Hitchens, I might add, may be one of the few American writers whose grasp of the sectarian politics of, for instance, France--of which Bernard-Henri Lévy (known as B.H.L. and apparently possessed of film-star-type celebrity in his home country) fulminates in Left in Dark Times: A Stand Against the New Barbarism--allows for some Yankee understanding (B.H.L.’s American Vertigo: Traveling America in the Footsteps of Tocqueville is more relevant and accessible for Americans). Hitchens sums up:
This blending of a relatively modern prejudice with the oldest prejudice of them all [anti-semitism] is what sickens Lévy enough to give it the appellation “Red-Brown.” It is the “new barbarism” of his subtitle. Against it, he counterposes the values of the Enlightenment, the France of the Dreyfusards, of Camus rather than Sartre, of Jean Moulin and Pierre Mendès-France rather than Maurice Thorez or—B.H.L.’s true bête noire—that debased Jacobin of today’s French Socialism, Jean-Pierre Chevènement. The left, he insists, must renounce any version of ultimate or apocalyptic history, along with any mad schemes to create heaven on earth. A secular, pragmatic humanism will be quite demanding enough, thank you.
And though it is not his normal beat, writer/bibliophile Paul Collins (The Trouble With Tom: The Strange Afterlife and Times of Thomas Paine) had some smart things leavened with dazzling erudition to say about John McCain’s verbal tic, his ceaseless use of “my friends”:
McCain’s meeting with parishioners at Rick Warren’s Saddleback presidential forum certainly was a friendly one: He referred to “my friends” another 11 times. In the week leading up to Saddleback, the senator also friended, among others, a crowd in York, Pa., (“Two years ago, I traveled to South Ossetia, my friends”); workers at a locomotive factory in Erie, Pa., (“…my friends, look at the events that are transpiring in Georgia”); and Iowa state fairgoers (“My friends, I’m all in favor of inflating our tires, don’t get me wrong…”).
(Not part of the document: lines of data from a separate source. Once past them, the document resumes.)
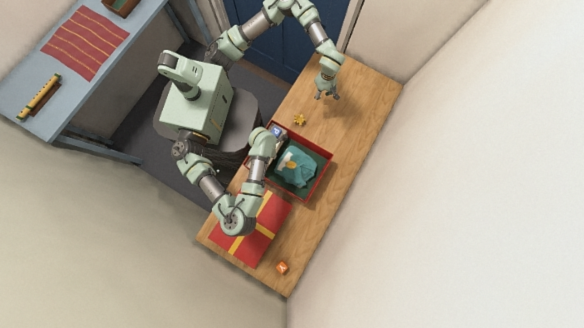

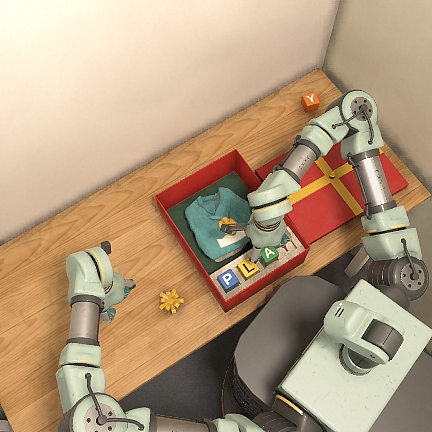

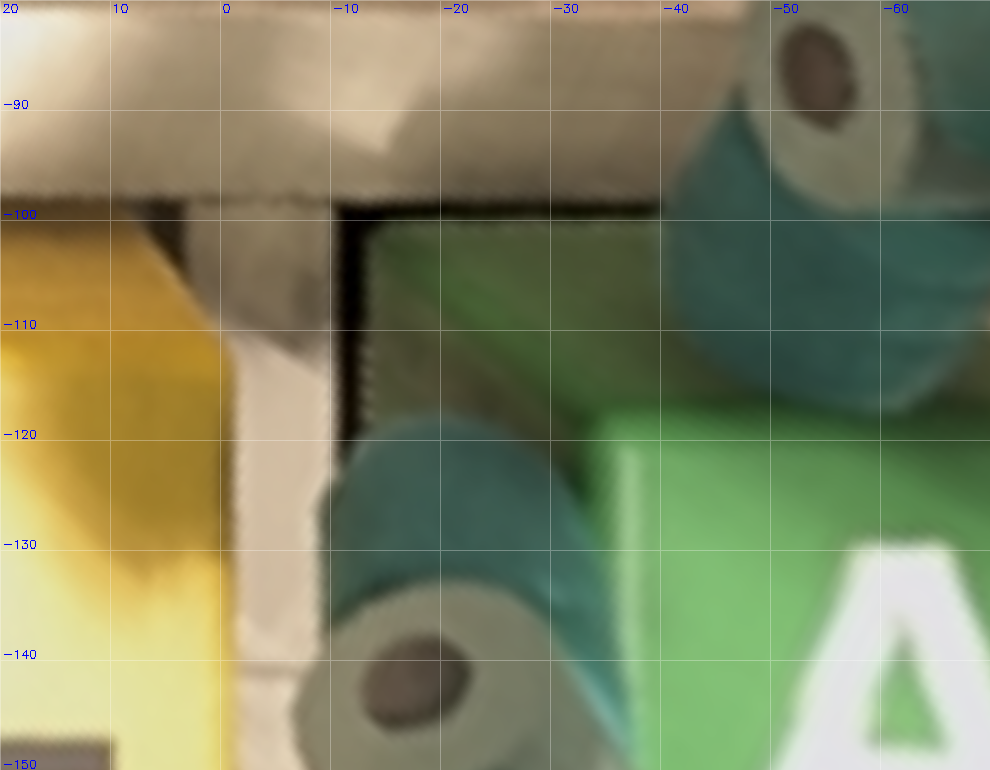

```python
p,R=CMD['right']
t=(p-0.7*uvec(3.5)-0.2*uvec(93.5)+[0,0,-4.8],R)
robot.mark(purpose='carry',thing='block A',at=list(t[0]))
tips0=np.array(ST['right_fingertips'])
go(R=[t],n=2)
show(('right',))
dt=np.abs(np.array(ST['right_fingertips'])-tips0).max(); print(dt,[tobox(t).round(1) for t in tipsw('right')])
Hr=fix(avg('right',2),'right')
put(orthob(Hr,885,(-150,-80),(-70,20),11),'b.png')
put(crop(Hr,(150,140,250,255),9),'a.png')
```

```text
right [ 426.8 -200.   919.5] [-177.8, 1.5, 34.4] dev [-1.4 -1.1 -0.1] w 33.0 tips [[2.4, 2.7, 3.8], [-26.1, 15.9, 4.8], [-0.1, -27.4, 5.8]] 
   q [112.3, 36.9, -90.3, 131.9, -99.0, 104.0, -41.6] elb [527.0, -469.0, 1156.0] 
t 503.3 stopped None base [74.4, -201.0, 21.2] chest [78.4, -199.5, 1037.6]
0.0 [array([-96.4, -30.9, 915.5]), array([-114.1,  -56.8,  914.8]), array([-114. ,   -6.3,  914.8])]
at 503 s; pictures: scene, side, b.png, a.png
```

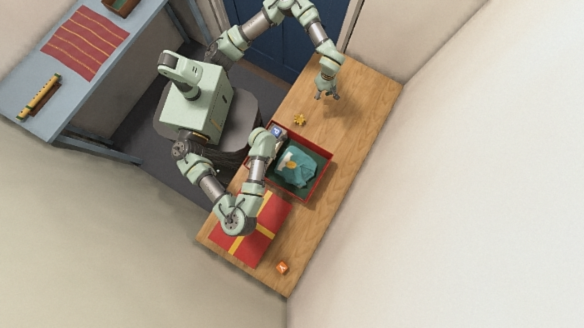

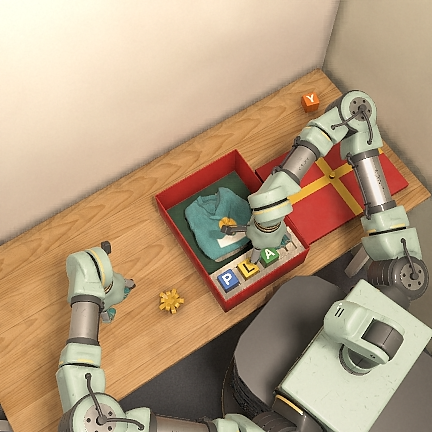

…But as a crowd bludgeon in modern political speechmaking, “my friends” can be laid at the feet of one man: William Jennings Bryan. His famed 1896 “Cross of Gold” speech at the Democratic National Convention invoked the phrase a mind-crushing 10 times. Inveighing against “those who believe that, if you will only legislate to make the well-to-do prosperous, their prosperity will leak through on those below,” Bryan declared, “My friends, the question we are to decide is: Upon which side will the Democratic party fight; upon the side of the idle holders of idle capital or upon the side of the struggling masses?” Bryan’s “Cross of Gold” is historically considered to be among the most viscerally powerful speeches ever made by an American politician, with one New York World journalist reporting the crowd’s reaction as “tumult—hills and valleys of shrieking men and women.” The temptation to bottle that kind of lightning again is alluring.
And if you need to test my assertion of the degraded state of political journalism (Frank Rich and Gail Collins excepted), have a look at the recent New York Review of Books reissue of Mailer’s classic 1968 convention coverage, Miami and the Siege of Chicago (with an introduction by Rich). His description and assessment of Chicago’s stature and his asides on Brooklyn are just part of the pleasure of this vital book.